Since I stopped using Twitter so much, I find myself to be so much more in the moment in my real life. I go out and enjoy things without thinking of what picture to take or what pithy comment I can tweet. And it really has enriched my life to remove Twitter from it.

What I see when I go on there now are not things I want in my life.

The trolling is out of control. I posted a picture a while back of a sign in a bar that said something about consent being sexy, or something like that. Men I had never tweeted with and whom I did not follow, nor did they follow me, started harassing me. Why? Who is sitting there looking for women to troll about consent? I don't have time for or interest in debating with idiots. It's not worth it to me. And the people who don't know me but feel the need to say things about me to their followers - so fucking stupid and childish and again, something I have no time for.

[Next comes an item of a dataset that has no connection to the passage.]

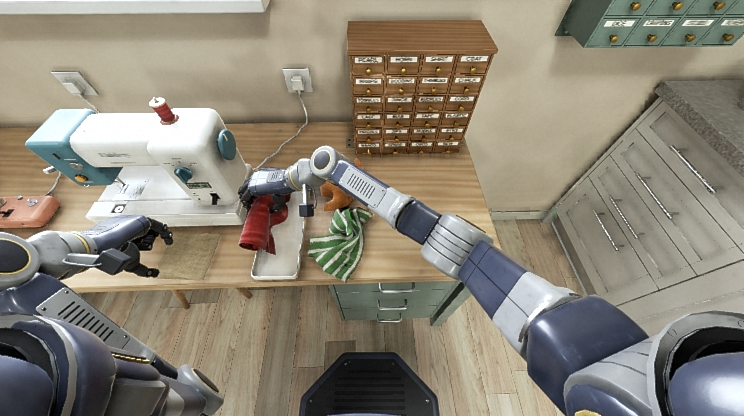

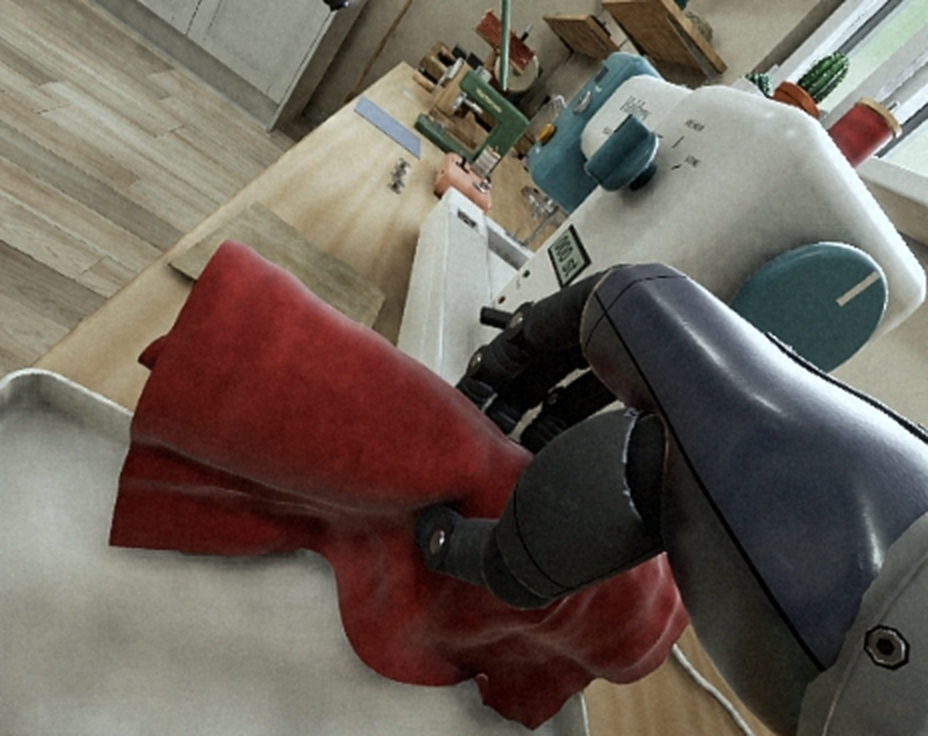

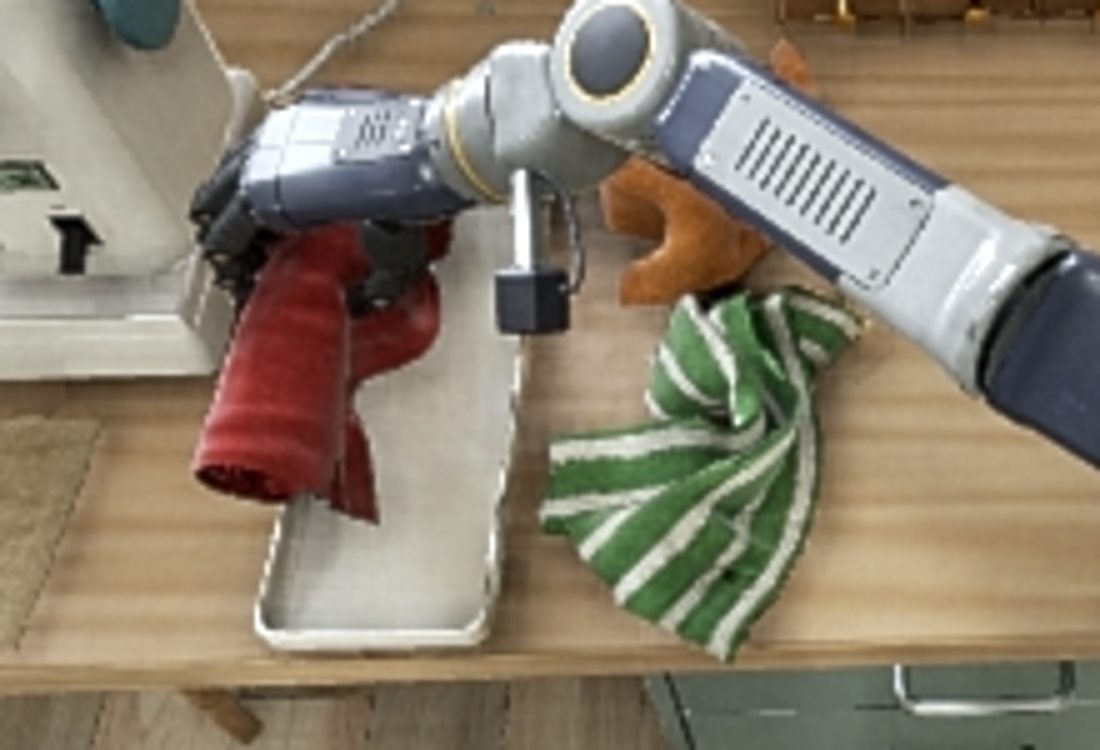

The bickering within my group of political "friends" is insane. We are all progressives, but yet the vitriol spit between Hillary supporters and Bernie supporters is out of control and I hate to see it. We used to fight together against Republicans trying to take away women's rights or fighting sensible gun control laws, and now it's all about fighting each other. It kills my soul a little bit each time I see it, and it exhausts me.

It bothers me a little to know that I am not a part of something I helped start. I was on Twitter when the service went down at least once a day (at least). I was there when there were about 500 people total, and I was friends with 300 of them. I was there before there were apps to get you fake followers, and, in fact, when the number of followers you had was not important because we all followed each other. I was there for Stripper Friday. I was there before hashtags, and before you could @ people. I used to tweet numerous times a day, and I think I was pretty good at it. I was funny, entertaining, sexy, and smart.

And Twitter lost me. Every time I think of tweeting, I choose not to. I'd rather text a friend than tweet into the ether. And every time I go on there, I get a headache. It's all noise. It's all people talking into the void and not hearing anyone else. It makes me long for the Twitter of 2007. But those days are gone, and so am I.

Tuesday, June 26, 2007

Tagged

I have obviously deserted this blog for twitter. But one of my twitterfriends, Nibbler, tagged me on his blog and he is always so incredibly sweet to me so I'm gonna do the meme for him. It should be simple enough - 5 Things About Yourself - but I feel like I have told everything about myself that I want out there on teh intrawebs. I'll give it a try though, especially since no one is even going to read this!

1. I am really, really bad at math and Im nervous that I am going to pass that on to my daughter.

2. I could not possibly live without my ipod. I listen to it probably 12 hours a day.

3. I want to get a tattoo on the inside of my wrist but think I might regret it.

4. I have more pictures of Gerard Way and Jared Leto on my ipod than I do of my daughter. Eek.

5. I have learned recently that I have a highly addictive personality. I knew this already, but its become even more apparent lately.

Consider yourself tagged if you want to do this one.